Russia Is Creating a Digital Health Profile to Track Aging
Scientists are developing a system that uses AI to monitor biological markers of aging, aiming to slow their accumulation and extend healthy life spans.

At the Eastern Economic Forum in Vladivostok (September 3–6), Russian researchers unveiled a project called the “digital health profile,” which is being tested in cities where Rosatom operates. The idea is to create a personalized health passport that records genetic and epigenetic characteristics and uses them to track the buildup of dangerous markers linked to aging and disease.
The initiative is led by Alexander Sergeev, academician and scientific director of the National Center for Physics and Mathematics, who explained that the work has been underway for two years in the closed city of Lesnoy, Sverdlovsk Region.

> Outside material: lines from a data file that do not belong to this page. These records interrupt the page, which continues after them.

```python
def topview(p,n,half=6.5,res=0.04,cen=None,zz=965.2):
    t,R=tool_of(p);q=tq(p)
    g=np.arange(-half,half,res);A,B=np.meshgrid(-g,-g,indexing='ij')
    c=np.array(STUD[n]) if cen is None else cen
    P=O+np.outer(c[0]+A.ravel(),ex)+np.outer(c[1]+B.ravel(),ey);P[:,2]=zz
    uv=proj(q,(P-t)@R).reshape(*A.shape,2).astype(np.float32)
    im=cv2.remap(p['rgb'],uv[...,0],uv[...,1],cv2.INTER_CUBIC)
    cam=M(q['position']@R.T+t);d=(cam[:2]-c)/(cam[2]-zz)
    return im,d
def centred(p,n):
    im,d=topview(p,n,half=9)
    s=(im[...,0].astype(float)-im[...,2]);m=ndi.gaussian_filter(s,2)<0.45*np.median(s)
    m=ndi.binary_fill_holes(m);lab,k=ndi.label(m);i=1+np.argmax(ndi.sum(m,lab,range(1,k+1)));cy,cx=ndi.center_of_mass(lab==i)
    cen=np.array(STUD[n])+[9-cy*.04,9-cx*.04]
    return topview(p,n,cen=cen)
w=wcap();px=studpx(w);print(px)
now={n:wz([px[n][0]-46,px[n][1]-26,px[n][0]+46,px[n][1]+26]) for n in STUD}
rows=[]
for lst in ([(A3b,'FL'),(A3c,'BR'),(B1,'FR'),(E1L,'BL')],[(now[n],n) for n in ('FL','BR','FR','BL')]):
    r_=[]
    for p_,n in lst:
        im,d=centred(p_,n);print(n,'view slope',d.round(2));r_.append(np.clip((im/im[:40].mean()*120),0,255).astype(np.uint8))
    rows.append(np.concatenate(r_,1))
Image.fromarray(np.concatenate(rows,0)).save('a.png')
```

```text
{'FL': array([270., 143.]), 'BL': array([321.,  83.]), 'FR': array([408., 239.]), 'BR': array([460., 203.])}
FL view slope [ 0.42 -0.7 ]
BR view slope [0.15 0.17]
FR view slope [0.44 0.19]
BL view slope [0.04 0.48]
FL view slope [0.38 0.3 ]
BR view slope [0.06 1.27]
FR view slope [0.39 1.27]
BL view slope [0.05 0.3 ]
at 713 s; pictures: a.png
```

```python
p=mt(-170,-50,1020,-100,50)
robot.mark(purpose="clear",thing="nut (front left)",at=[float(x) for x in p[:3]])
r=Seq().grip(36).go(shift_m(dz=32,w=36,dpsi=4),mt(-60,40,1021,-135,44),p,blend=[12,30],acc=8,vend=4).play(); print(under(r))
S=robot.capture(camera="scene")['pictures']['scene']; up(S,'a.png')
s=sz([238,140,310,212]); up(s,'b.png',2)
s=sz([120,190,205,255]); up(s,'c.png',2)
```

Artificial intelligence plays a key role by analyzing vast datasets of markers that reveal when a body shifts from a healthy state to the onset of illness. For a long and productive life, experts argue, it is crucial that organs age at roughly the same pace. The program already has the backing of leading scientists from the Russian Academy of Sciences, and a dedicated research direction has been created around it.
According to IT-Russia, mass adoption of neural networks for anti-aging purposes could become a reality within 10 to 15 years. Russian teams are also applying AI to drug discovery for cancer and Alzheimer’s disease, with the technology cutting the time from molecule design to production by several fold.